Lawmakers could also tweak the ballot measure process to give the plan a better chance with voters. If lawmakers refer the measure directly to voters, two-thirds must approve it. But if lawmakers pass the bill, and a citizen-led campaign collects enough signatures to place it on the ballot, only a majority is necessary.
“In order to have a measure that’s going to ultimately pass, it’s going to need support from the business community,” said Rebecca Long, director of legislation and public affairs for the Metropolitan Transportation Commission. “Unfortunately, it does not appear likely that the business community would support a business tax at this time, when the Bay Area economy is really recovering from the pandemic.”

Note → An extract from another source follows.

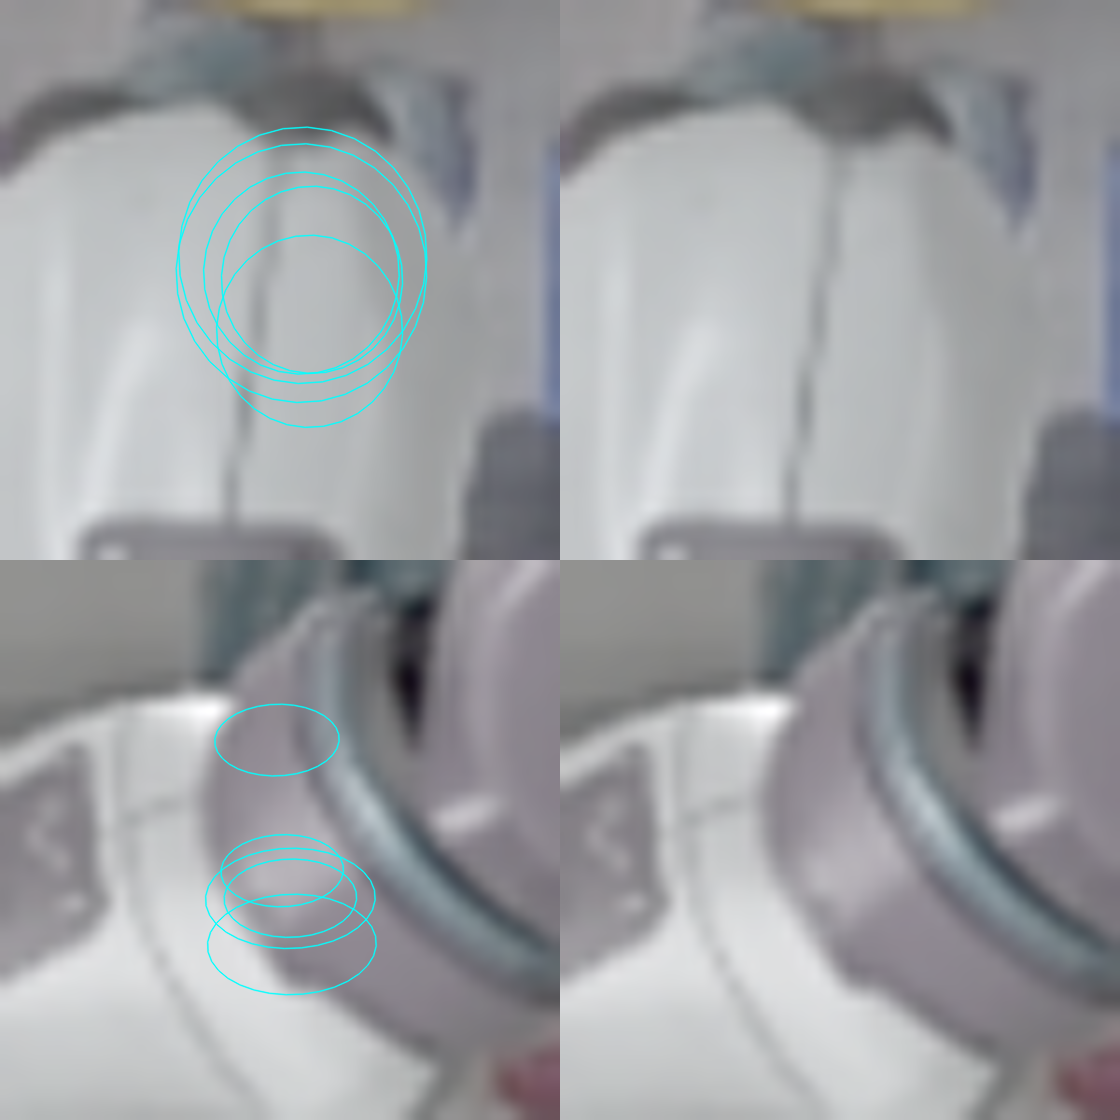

Asked about the potential political cost of changing the source of the tax, Williams said Bay Area Forward and business interests aligned in their mission to revitalize downtowns in Oakland, San Francisco and elsewhere, where transit plays a key role in shuttling workers and shoppers.
“The business community has just as much to lose if the ballot measure doesn’t pass,” Williams said.
SB 63 now moves to the Assembly, where it will be considered in committees this summer before a possible vote on the floor. In a joint statement, Wiener and Arreguín said it’s “very late” in the multi-year process of writing and passing the bill, “and changing the funding source at this point will be difficult.”
Funding for transit agencies has proven to be a heavy lift in the Democrat-controlled Legislature. In 2023, lawmakers approved $1.1 billion for Bay Area transit. But that money will run out by mid-2026, according to Wiener’s office.
If lawmakers don’t find a funding solution?
“BART could be forced to cut 65-85% of service, meaning trains only every 60 minutes, no weekend service, and station closures and line shutdowns,” Wiener said.